The objects that are said to be positive or negative in the Lombard household are linguistic expressions, as used to attribute characteristics — favorable or unfavorable to people. These linguistic expressions can be combined into larger linguistic  expressions by juxtaposition. The Lombard kids cling, maliciously, to the preposterous idea that juxtaposing two unfavorable expressions yields a favorable one.

Meanwhile, in the world of logic. The objects at issue are logical operators, in particular the contradictory-forming negation ¬, and the mode of combination is the application of an operator O2 to the output of another, O1:

O2(O1(p)), abbreviable as O2 O1 p, when no confusion would result; where p is a proposition (an abstract object that is the bearer of truth and falsity)

Including the application of an operator to the output of the same operator:

O(O(p)), or simply O O p — for instance ¬ ¬ p

And now from the Stanford Encyclopedia of Philosophy article on negation by Larry Horn, section 1.8 on double negation, beginning with

contradictory-forming negation (It is not the case that they are happy, They are not happy; logical operator ¬) vs. contrary-forming negation (They are unhappy; logical operator @). The Law of Double Negation — ¬ ¬ p ≡ p — applies only to ¬ . [AZ: ≡ is logical equivalence]

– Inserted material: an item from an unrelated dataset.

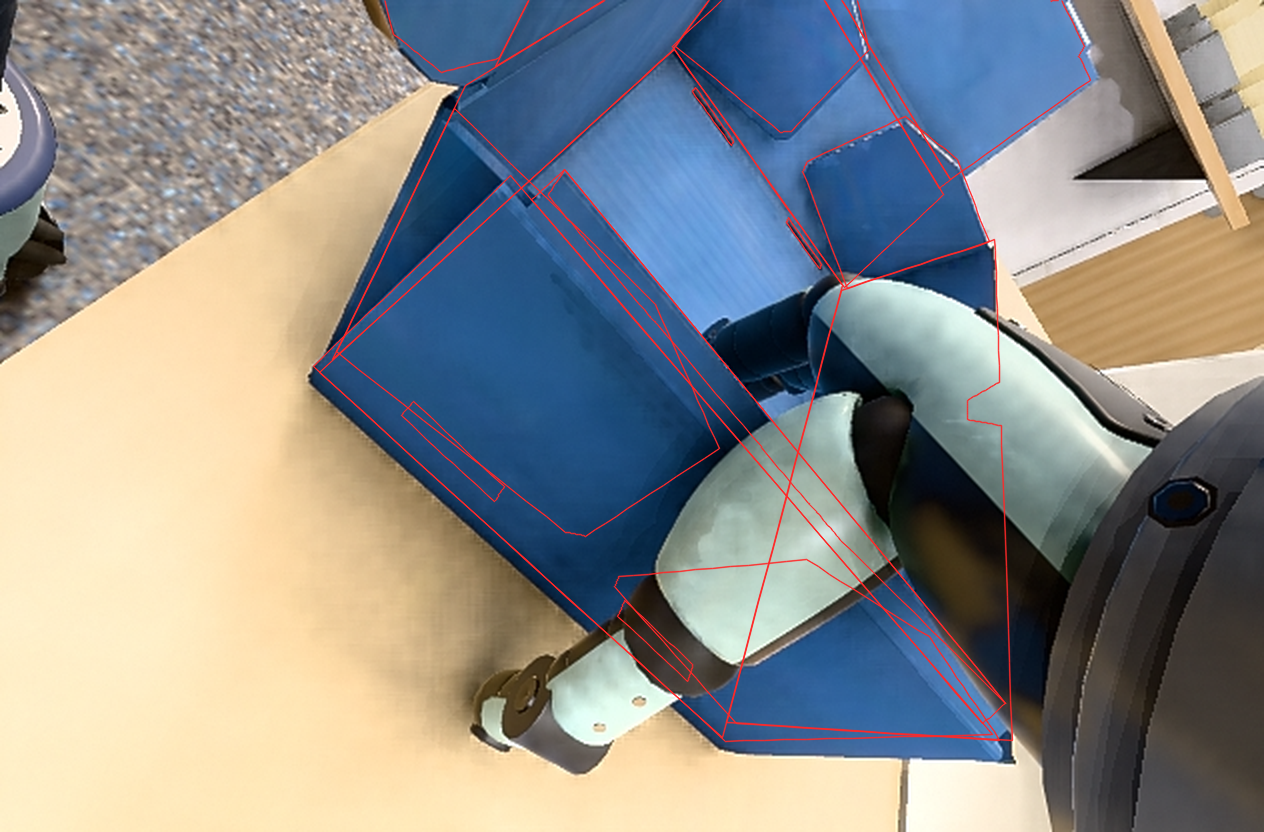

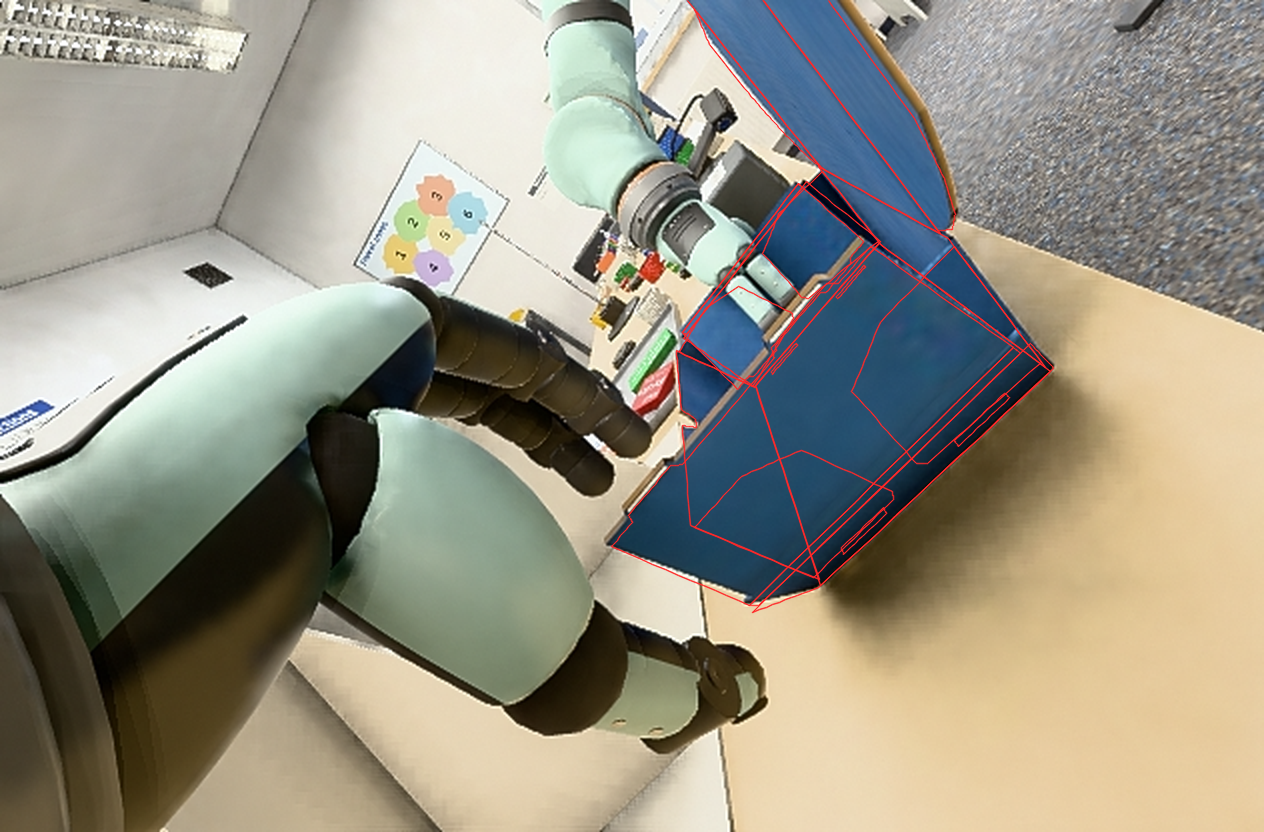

In ordinary language, semantic double negation (as opposed to negative concord as in I ain’t never done nothing to nobody, an agreement phenomenon in which only one semantic negation is expressed …) tends not to cancel out completely. This is predictably the case when a semantic contrary is negated: not uncommon is weaker than common; one can be not unhappy without being happy. But even when an apparently contradictory negation is negated (from the unexceptionable it’s not impossible to the more unusual double-not of Homer Simpson’s concessive I’m not not licking toads …), the duplex negatio of A doesn’t affirm A, or at least it provides a rhetorically welcome concealment, as suggested by Frege’s metaphor of “wrapping up a thought” in double negation. The negation in such cases (impossiblenot-licking) is coerced into a virtual contrary whose negation, ¬©A, is weaker than (is unilaterally entailed by) A

The syntax of negation. It should be obvious by now that the distribution of negative elements in the syntax of actual languages  is far from a mirror of logical formulae. The divergence is especially notable in language varieties exhibiting negative concord, a spreading of negative elements throughout a negated clause — notable in many non-standard varieties of English, but also a feature of many standard languages.

So it is that in non-standard English I didn’t see nobody is logically equivalent to standard English I didn’t see anybody (and not to I saw somebody). The facts of usage are much more complex than this, but here two negatives just make a negative.

The general case. (Using two examples from my earlier discussion:

— a domain D of entities (logical operators; linguistic expressions)

— properties negative and positive defined on those entities

— and a mode M of combination of two entities to yield a third (composition of logical operators; juxtaposition of linguistic expressions)

We can then ask about the properties of M combining d1 and d2 from D, where d1 and d2 are both negative. For logical operators, in the special case where d1 and d2 are both (negative) ¬ , their combination via M is positive: two negatives make a positive. For linguistic expressions, if the positive vs. negative properties are favorable vs. unfavorable attribution, their combination via M is negative: two negatives make a negative (two nasties make a nasty, whatever the Lombard kids would like to imagine).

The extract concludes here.